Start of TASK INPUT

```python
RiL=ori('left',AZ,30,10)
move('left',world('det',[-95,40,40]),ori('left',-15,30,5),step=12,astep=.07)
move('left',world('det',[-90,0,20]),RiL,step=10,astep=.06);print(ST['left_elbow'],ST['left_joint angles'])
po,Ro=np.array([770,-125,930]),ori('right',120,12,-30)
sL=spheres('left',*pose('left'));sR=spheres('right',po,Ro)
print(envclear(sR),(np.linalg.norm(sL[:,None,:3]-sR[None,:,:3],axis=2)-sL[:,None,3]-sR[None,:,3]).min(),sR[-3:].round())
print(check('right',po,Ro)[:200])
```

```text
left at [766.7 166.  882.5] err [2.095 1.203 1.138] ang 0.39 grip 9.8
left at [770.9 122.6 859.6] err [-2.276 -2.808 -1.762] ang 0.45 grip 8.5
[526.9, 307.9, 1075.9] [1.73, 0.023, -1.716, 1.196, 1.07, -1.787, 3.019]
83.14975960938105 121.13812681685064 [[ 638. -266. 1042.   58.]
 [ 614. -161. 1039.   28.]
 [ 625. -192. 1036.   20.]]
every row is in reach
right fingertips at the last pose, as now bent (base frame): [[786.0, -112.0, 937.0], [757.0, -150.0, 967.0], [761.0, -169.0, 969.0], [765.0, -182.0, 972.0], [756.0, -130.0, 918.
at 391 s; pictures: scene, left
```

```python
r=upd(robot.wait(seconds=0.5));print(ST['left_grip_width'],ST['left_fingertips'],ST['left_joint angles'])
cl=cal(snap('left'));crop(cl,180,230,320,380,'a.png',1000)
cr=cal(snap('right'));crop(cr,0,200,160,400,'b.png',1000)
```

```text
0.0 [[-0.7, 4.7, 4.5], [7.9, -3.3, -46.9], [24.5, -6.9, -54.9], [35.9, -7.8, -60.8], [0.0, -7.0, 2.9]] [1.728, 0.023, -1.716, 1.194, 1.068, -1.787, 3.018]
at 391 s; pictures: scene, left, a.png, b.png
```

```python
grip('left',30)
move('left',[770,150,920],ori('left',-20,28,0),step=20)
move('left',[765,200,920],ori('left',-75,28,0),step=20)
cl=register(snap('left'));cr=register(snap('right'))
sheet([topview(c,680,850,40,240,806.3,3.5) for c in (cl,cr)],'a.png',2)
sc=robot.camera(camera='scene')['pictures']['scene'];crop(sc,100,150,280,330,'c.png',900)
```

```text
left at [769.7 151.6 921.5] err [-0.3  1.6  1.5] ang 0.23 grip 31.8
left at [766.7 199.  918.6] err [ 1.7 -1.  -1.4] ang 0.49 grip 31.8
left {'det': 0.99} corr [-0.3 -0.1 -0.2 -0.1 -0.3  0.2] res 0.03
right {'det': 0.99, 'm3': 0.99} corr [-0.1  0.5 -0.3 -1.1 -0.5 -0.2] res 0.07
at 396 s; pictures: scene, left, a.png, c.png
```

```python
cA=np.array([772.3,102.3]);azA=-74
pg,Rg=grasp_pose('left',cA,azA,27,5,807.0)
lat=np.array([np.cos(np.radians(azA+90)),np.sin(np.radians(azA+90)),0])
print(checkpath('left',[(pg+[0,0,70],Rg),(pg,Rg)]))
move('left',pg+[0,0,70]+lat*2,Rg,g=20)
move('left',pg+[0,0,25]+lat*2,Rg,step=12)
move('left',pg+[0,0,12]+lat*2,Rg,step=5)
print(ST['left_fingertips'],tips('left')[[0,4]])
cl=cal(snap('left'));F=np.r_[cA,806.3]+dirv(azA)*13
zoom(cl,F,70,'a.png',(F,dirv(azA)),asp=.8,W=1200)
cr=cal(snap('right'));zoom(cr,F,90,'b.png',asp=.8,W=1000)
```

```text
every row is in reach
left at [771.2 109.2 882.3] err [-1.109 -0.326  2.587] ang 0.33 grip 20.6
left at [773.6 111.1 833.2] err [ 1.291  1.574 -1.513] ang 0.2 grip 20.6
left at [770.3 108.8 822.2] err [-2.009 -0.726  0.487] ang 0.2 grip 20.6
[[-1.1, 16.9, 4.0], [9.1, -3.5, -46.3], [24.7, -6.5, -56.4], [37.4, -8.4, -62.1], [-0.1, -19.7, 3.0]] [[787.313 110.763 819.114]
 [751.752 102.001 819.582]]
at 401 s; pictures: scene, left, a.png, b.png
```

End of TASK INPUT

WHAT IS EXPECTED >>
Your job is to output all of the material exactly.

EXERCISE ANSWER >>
```python
RiL=ori('left',AZ,30,10)
move('left',world('det',[-95,40,40]),ori('left',-15,30,5),step=12,astep=.07)
move('left',world('det',[-90,0,20]),RiL,step=10,astep=.06);print(ST['left_elbow'],ST['left_joint angles'])
po,Ro=np.array([770,-125,930]),ori('right',120,12,-30)
sL=spheres('left',*pose('left'));sR=spheres('right',po,Ro)
print(envclear(sR),(np.linalg.norm(sL[:,None,:3]-sR[None,:,:3],axis=2)-sL[:,None,3]-sR[None,:,3]).min(),sR[-3:].round())
print(check('right',po,Ro)[:200])
```

```text
left at [766.7 166.  882.5] err [2.095 1.203 1.138] ang 0.39 grip 9.8
left at [770.9 122.6 859.6] err [-2.276 -2.808 -1.762] ang 0.45 grip 8.5
[526.9, 307.9, 1075.9] [1.73, 0.023, -1.716, 1.196, 1.07, -1.787, 3.019]
83.14975960938105 121.13812681685064 [[ 638. -266. 1042.   58.]
 [ 614. -161. 1039.   28.]
 [ 625. -192. 1036.   20.]]
every row is in reach
right fingertips at the last pose, as now bent (base frame): [[786.0, -112.0, 937.0], [757.0, -150.0, 967.0], [761.0, -169.0, 969.0], [765.0, -182.0, 972.0], [756.0, -130.0, 918.
at 391 s; pictures: scene, left
```

```python
r=upd(robot.wait(seconds=0.5));print(ST['left_grip_width'],ST['left_fingertips'],ST['left_joint angles'])
cl=cal(snap('left'));crop(cl,180,230,320,380,'a.png',1000)
cr=cal(snap('right'));crop(cr,0,200,160,400,'b.png',1000)
```

```text
0.0 [[-0.7, 4.7, 4.5], [7.9, -3.3, -46.9], [24.5, -6.9, -54.9], [35.9, -7.8, -60.8], [0.0, -7.0, 2.9]] [1.728, 0.023, -1.716, 1.194, 1.068, -1.787, 3.018]
at 391 s; pictures: scene, left, a.png, b.png
```

```python
grip('left',30)
move('left',[770,150,920],ori('left',-20,28,0),step=20)
move('left',[765,200,920],ori('left',-75,28,0),step=20)
cl=register(snap('left'));cr=register(snap('right'))
sheet([topview(c,680,850,40,240,806.3,3.5) for c in (cl,cr)],'a.png',2)
sc=robot.camera(camera='scene')['pictures']['scene'];crop(sc,100,150,280,330,'c.png',900)
```

```text
left at [769.7 151.6 921.5] err [-0.3  1.6  1.5] ang 0.23 grip 31.8
left at [766.7 199.  918.6] err [ 1.7 -1.  -1.4] ang 0.49 grip 31.8
left {'det': 0.99} corr [-0.3 -0.1 -0.2 -0.1 -0.3  0.2] res 0.03
right {'det': 0.99, 'm3': 0.99} corr [-0.1  0.5 -0.3 -1.1 -0.5 -0.2] res 0.07
at 396 s; pictures: scene, left, a.png, c.png
```

```python
cA=np.array([772.3,102.3]);azA=-74
pg,Rg=grasp_pose('left',cA,azA,27,5,807.0)
lat=np.array([np.cos(np.radians(azA+90)),np.sin(np.radians(azA+90)),0])
print(checkpath('left',[(pg+[0,0,70],Rg),(pg,Rg)]))
move('left',pg+[0,0,70]+lat*2,Rg,g=20)
move('left',pg+[0,0,25]+lat*2,Rg,step=12)
move('left',pg+[0,0,12]+lat*2,Rg,step=5)
print(ST['left_fingertips'],tips('left')[[0,4]])
cl=cal(snap('left'));F=np.r_[cA,806.3]+dirv(azA)*13
zoom(cl,F,70,'a.png',(F,dirv(azA)),asp=.8,W=1200)
cr=cal(snap('right'));zoom(cr,F,90,'b.png',asp=.8,W=1000)
```

```text
every row is in reach
left at [771.2 109.2 882.3] err [-1.109 -0.326  2.587] ang 0.33 grip 20.6
left at [773.6 111.1 833.2] err [ 1.291  1.574 -1.513] ang 0.2 grip 20.6
left at [770.3 108.8 822.2] err [-2.009 -0.726  0.487] ang 0.2 grip 20.6
[[-1.1, 16.9, 4.0], [9.1, -3.5, -46.3], [24.7, -6.5, -56.4], [37.4, -8.4, -62.1], [-0.1, -19.7, 3.0]] [[787.313 110.763 819.114]
 [751.752 102.001 819.582]]
at 401 s; pictures: scene, left, a.png, b.png
```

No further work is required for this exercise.